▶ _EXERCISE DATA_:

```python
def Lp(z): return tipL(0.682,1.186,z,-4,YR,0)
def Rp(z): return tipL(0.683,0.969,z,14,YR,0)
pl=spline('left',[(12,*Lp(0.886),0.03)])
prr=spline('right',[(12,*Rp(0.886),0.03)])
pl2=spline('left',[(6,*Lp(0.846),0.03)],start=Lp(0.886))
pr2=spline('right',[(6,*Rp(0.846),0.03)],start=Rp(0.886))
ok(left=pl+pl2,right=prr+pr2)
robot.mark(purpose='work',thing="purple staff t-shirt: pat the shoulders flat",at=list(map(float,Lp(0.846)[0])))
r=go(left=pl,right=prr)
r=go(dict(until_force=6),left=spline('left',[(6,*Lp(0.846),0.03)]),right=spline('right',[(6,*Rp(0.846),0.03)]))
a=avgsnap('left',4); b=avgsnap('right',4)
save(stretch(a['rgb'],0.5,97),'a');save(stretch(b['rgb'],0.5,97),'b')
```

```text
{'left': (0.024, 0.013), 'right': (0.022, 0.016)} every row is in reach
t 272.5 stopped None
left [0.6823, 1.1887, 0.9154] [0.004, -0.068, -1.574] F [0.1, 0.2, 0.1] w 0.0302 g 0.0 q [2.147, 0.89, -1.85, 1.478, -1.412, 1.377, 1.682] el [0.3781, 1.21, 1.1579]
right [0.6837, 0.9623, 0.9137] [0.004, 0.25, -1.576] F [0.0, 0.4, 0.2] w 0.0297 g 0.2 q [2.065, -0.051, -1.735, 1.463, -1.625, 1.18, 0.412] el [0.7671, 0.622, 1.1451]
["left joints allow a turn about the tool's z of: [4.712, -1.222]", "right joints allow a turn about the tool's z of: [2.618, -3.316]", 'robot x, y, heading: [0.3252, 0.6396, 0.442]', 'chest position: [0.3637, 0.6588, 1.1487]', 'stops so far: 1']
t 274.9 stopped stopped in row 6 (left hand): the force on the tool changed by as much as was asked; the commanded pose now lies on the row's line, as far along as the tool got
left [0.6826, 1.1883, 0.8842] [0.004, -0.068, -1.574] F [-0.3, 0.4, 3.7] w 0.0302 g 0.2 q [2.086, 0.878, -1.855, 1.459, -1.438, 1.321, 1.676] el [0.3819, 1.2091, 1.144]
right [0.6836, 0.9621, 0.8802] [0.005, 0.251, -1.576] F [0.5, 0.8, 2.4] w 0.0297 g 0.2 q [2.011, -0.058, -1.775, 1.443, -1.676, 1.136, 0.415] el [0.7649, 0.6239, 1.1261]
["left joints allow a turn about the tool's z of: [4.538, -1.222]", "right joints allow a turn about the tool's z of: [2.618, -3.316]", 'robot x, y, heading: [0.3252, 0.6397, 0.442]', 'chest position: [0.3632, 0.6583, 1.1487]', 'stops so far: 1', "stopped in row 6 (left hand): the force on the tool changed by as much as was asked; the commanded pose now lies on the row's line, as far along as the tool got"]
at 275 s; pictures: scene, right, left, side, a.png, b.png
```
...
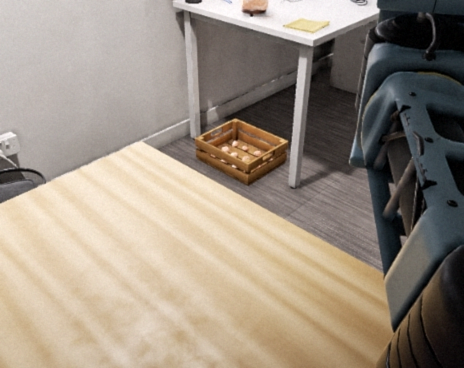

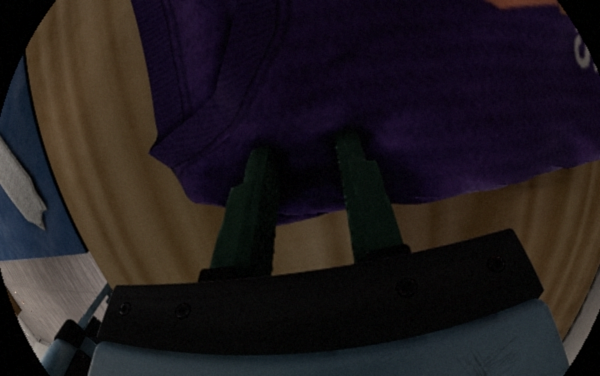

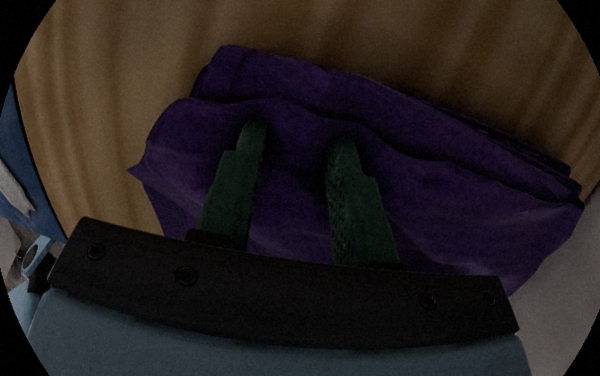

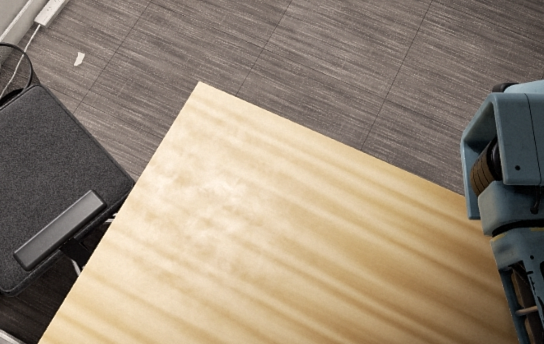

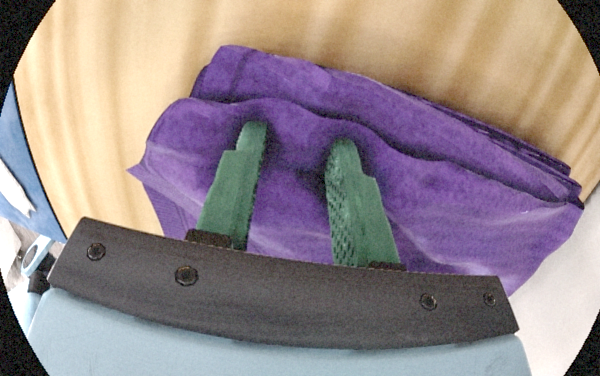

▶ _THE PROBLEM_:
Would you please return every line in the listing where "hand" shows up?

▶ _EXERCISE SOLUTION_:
t 274.9 stopped stopped in row 6 (left hand): the force on the tool changed by as much as was asked; the commanded pose now lies on the row's line, as far along as the tool got
["left joints allow a turn about the tool's z of: [4.538, -1.222]", "right joints allow a turn about the tool's z of: [2.618, -3.316]", 'robot x, y, heading: [0.3252, 0.6397, 0.442]', 'chest position: [0.3632, 0.6583, 1.1487]', 'stops so far: 1', "stopped in row 6 (left hand): the force on the tool changed by as much as was asked; the commanded pose now lies on the row's line, as far along as the tool got"]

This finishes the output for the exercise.